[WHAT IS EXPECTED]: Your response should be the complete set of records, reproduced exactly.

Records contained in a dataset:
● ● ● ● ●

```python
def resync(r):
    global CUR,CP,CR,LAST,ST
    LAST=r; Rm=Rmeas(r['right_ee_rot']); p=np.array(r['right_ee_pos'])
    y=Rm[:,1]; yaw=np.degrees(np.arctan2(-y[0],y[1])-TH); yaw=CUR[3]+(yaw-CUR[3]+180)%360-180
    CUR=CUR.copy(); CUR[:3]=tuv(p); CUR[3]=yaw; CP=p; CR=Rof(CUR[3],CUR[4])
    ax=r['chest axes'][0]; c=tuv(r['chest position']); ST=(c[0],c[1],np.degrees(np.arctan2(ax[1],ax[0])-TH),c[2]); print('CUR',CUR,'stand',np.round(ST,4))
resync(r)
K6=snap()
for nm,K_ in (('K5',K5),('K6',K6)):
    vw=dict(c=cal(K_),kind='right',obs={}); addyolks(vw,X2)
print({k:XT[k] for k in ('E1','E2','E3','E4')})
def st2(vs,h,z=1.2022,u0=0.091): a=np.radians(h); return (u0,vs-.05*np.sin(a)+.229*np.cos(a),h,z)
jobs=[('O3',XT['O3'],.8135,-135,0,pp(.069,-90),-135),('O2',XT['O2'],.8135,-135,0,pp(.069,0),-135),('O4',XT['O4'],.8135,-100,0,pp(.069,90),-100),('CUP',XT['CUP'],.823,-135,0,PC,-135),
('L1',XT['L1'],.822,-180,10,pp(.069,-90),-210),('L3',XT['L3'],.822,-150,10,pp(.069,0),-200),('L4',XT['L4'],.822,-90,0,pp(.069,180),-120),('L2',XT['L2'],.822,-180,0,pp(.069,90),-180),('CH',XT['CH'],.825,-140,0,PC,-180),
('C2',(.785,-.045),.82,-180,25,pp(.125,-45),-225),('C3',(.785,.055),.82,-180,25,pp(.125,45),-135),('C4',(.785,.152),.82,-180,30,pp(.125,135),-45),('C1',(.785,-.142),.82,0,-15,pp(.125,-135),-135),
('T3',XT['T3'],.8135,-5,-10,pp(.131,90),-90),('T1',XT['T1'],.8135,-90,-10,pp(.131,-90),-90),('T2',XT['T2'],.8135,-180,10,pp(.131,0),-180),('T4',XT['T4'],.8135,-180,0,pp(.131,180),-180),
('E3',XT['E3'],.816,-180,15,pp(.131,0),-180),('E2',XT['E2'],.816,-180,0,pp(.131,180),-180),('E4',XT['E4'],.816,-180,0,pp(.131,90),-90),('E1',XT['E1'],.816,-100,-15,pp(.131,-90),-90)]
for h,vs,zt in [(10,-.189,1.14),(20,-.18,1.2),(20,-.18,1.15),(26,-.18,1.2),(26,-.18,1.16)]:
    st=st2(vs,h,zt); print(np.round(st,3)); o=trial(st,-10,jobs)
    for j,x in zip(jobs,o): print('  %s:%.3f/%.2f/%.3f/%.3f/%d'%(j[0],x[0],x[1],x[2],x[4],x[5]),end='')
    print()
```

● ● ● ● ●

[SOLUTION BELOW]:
```python
def resync(r):
    global CUR,CP,CR,LAST,ST
    LAST=r; Rm=Rmeas(r['right_ee_rot']); p=np.array(r['right_ee_pos'])
    y=Rm[:,1]; yaw=np.degrees(np.arctan2(-y[0],y[1])-TH); yaw=CUR[3]+(yaw-CUR[3]+180)%360-180
    CUR=CUR.copy(); CUR[:3]=tuv(p); CUR[3]=yaw; CP=p; CR=Rof(CUR[3],CUR[4])
    ax=r['chest axes'][0]; c=tuv(r['chest position']); ST=(c[0],c[1],np.degrees(np.arctan2(ax[1],ax[0])-TH),c[2]); print('CUR',CUR,'stand',np.round(ST,4))
resync(r)
K6=snap()
for nm,K_ in (('K5',K5),('K6',K6)):
    vw=dict(c=cal(K_),kind='right',obs={}); addyolks(vw,X2)
print({k:XT[k] for k in ('E1','E2','E3','E4')})
def st2(vs,h,z=1.2022,u0=0.091): a=np.radians(h); return (u0,vs-.05*np.sin(a)+.229*np.cos(a),h,z)
jobs=[('O3',XT['O3'],.8135,-135,0,pp(.069,-90),-135),('O2',XT['O2'],.8135,-135,0,pp(.069,0),-135),('O4',XT['O4'],.8135,-100,0,pp(.069,90),-100),('CUP',XT['CUP'],.823,-135,0,PC,-135),
('L1',XT['L1'],.822,-180,10,pp(.069,-90),-210),('L3',XT['L3'],.822,-150,10,pp(.069,0),-200),('L4',XT['L4'],.822,-90,0,pp(.069,180),-120),('L2',XT['L2'],.822,-180,0,pp(.069,90),-180),('CH',XT['CH'],.825,-140,0,PC,-180),
('C2',(.785,-.045),.82,-180,25,pp(.125,-45),-225),('C3',(.785,.055),.82,-180,25,pp(.125,45),-135),('C4',(.785,.152),.82,-180,30,pp(.125,135),-45),('C1',(.785,-.142),.82,0,-15,pp(.125,-135),-135),
('T3',XT['T3'],.8135,-5,-10,pp(.131,90),-90),('T1',XT['T1'],.8135,-90,-10,pp(.131,-90),-90),('T2',XT['T2'],.8135,-180,10,pp(.131,0),-180),('T4',XT['T4'],.8135,-180,0,pp(.131,180),-180),
('E3',XT['E3'],.816,-180,15,pp(.131,0),-180),('E2',XT['E2'],.816,-180,0,pp(.131,180),-180),('E4',XT['E4'],.816,-180,0,pp(.131,90),-90),('E1',XT['E1'],.816,-100,-15,pp(.131,-90),-90)]
for h,vs,zt in [(10,-.189,1.14),(20,-.18,1.2),(20,-.18,1.15),(26,-.18,1.2),(26,-.18,1.16)]:
    st=st2(vs,h,zt); print(np.round(st,3)); o=trial(st,-10,jobs)
    for j,x in zip(jobs,o): print('  %s:%.3f/%.2f/%.3f/%.3f/%d'%(j[0],x[0],x[1],x[2],x[4],x[5]),end='')
    print()
```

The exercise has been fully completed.